Tyler Treese, rédacteur en chef de ComingSoon, s’est entretenu avec William Moseley, la star de Murder Company, à propos du nouveau film sur la Seconde Guerre mondiale qui se déroule pendant le jour J. Réalisé par Shane Dax Taylor, le film met également en vedette Pooch Hall, Gilles Marini, Joe Anderson et Kelsey Grammer. Maverick Film & Complex Corp sort le film dans certains cinémas, en numérique et à la demande aujourd’hui.
« Au milieu du débarquement du jour J, un groupe de soldats américains reçoit l’ordre de faire passer clandestinement un membre de la résistance française derrière les lignes ennemies pour assassiner une cible nazie de grande valeur », explique le synopsis.
Tyler Treese : Murder Company s’ouvre avec vous suspendu la tête en bas. Y a-t-il une astuce cinématographique ou étiez-vous vraiment suspendu la tête en bas pendant plusieurs prises ?
William Moseley:J’étais vraiment suspendu la tête en bas par ce qui était en fait l’ancien guide des services secrets bulgares, qui m’a simplement fait pendre aux arbres la tête en bas. Mais vous savez ce qui est drôle ? J’adore toujours faire ces scènes. J’adore les scènes de combat, les scènes d’action, les scènes de cascades. Je pense juste qu’il y a tellement de plaisir à faire des choses comme ça, et quand est-ce qu’on a l’occasion de faire des choses comme ça dans la vraie vie ? Donc oui, j’ai vraiment apprécié. Mais c’était pour de vrai.
J’aime beaucoup votre personnage dans Murder Company parce qu’il devient un leader pour son groupe, mais il est très réticent à cette idée. Qu’est-ce qui vous a plu dans ce va-et-vient auquel Southern est confronté ?
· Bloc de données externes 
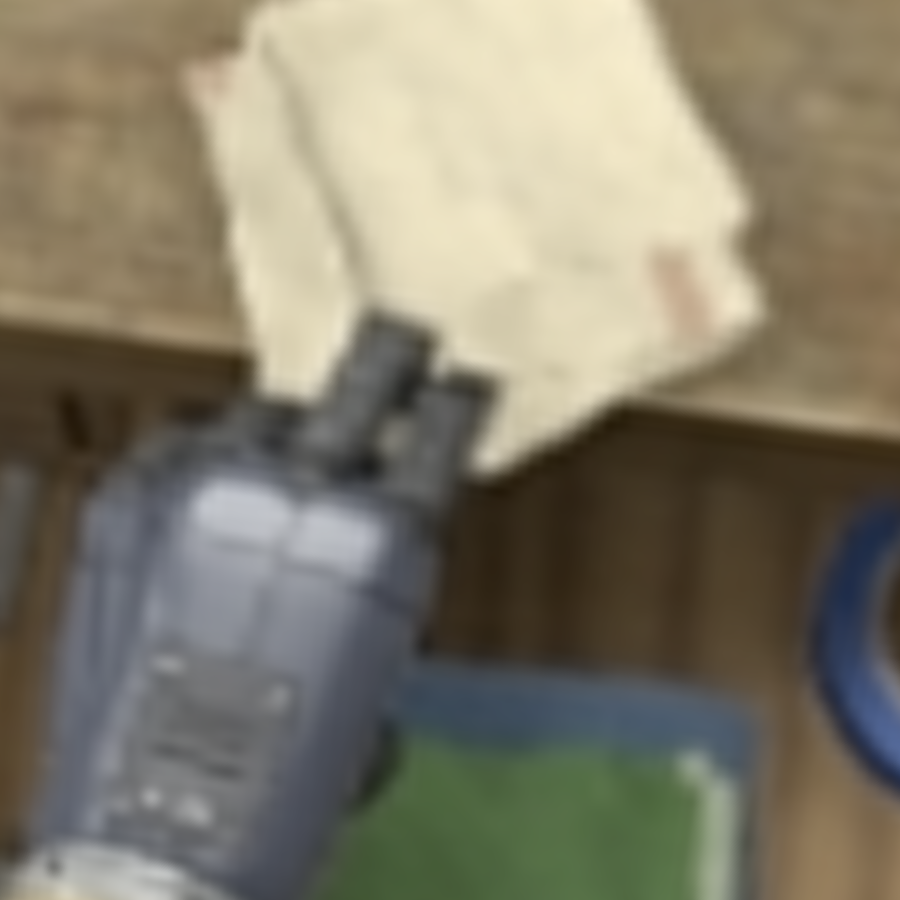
Oui, j’ai vraiment eu l’impression que Southern était un gars assez inexpérimenté, jeté dans une situation très, très difficile. En fait, quand son commandant lui donne ses ordres, je voulais que le public ait l’impression que c’était une tâche presque impossible et que lui et ces gars-là pourraient vraiment ne pas y arriver.
Je voulais que le public sache qu’il y avait un réel danger à l’horizon. Alors, quand il se retrouve, qu’il trouve sa force intérieure, qu’il trouve sa responsabilité et sa volonté de prendre soin des gens qui l’entourent, le public est sur ce chemin avec lui. Il y arrivera peut-être, peut-être pas, mais il fait de son mieux et grâce à cela, il réussira, je l’espère.
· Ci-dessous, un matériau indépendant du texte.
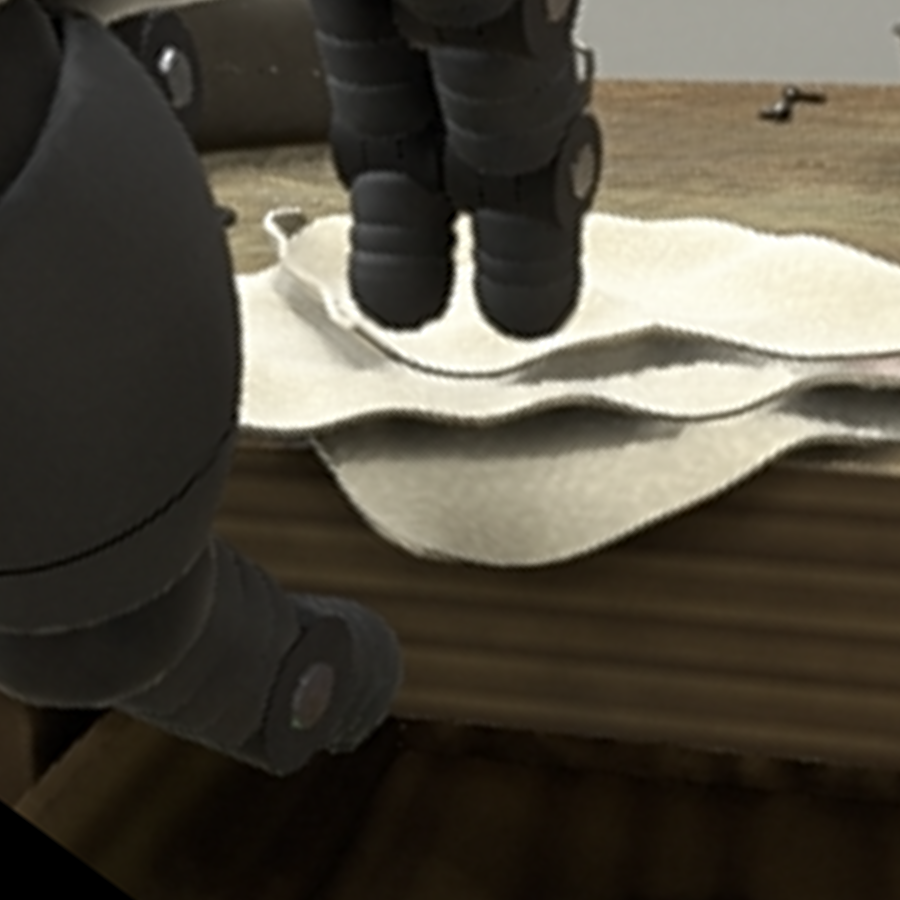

Le timing est également très intéressant, car cela se passe juste autour du jour J et en même temps que celui-ci, et c’est un moment emblématique de la Seconde Guerre mondiale. Donc, pour raconter cette histoire parallèle liée au jour J, qu’est-ce qui était le plus intéressant dans cet élément historique ? Compagnie meurtrière?
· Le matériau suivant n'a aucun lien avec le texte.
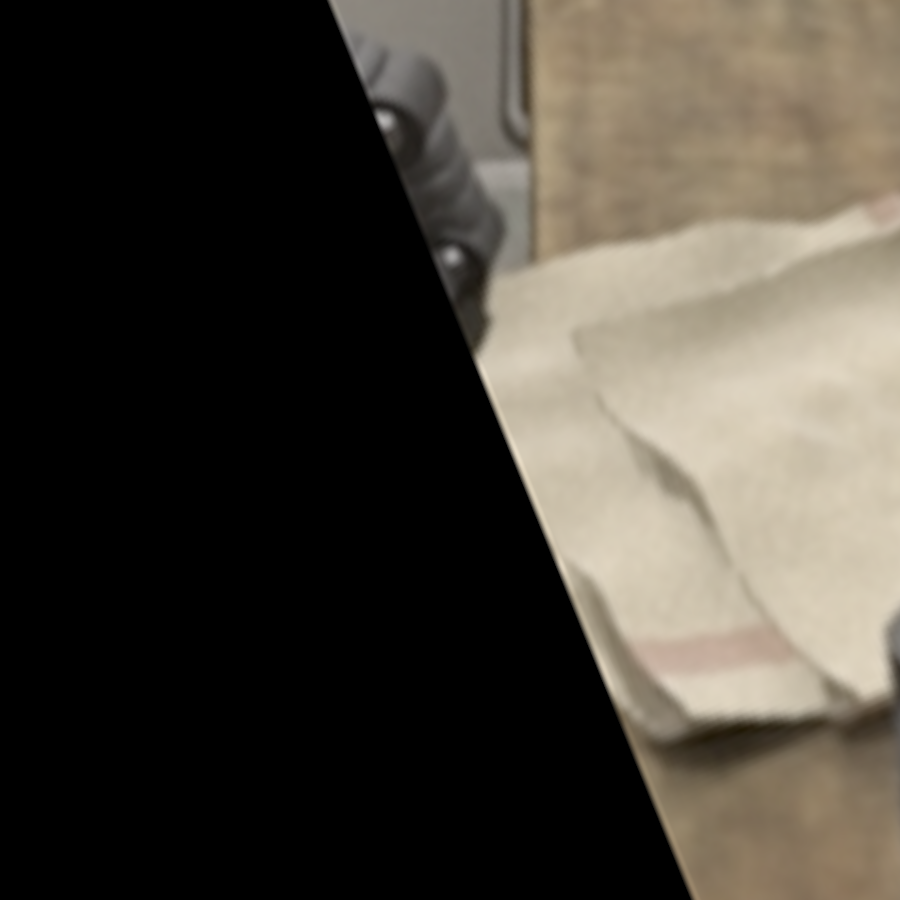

Oui, c’est un très bon point que vous soulevez, et j’allais mentionner que, évidemment, c’est le 80e anniversaire du débarquement du jour J. J’aurais aimé savoir où ces gars-là, sur quelle plage ils auraient probablement été envoyés près de la France. Mais c’était une responsabilité, et beaucoup de gens ont des membres de leur famille qui sont morts pendant la Seconde Guerre mondiale. Beaucoup de gens connaissent des gens qui ont été touchés.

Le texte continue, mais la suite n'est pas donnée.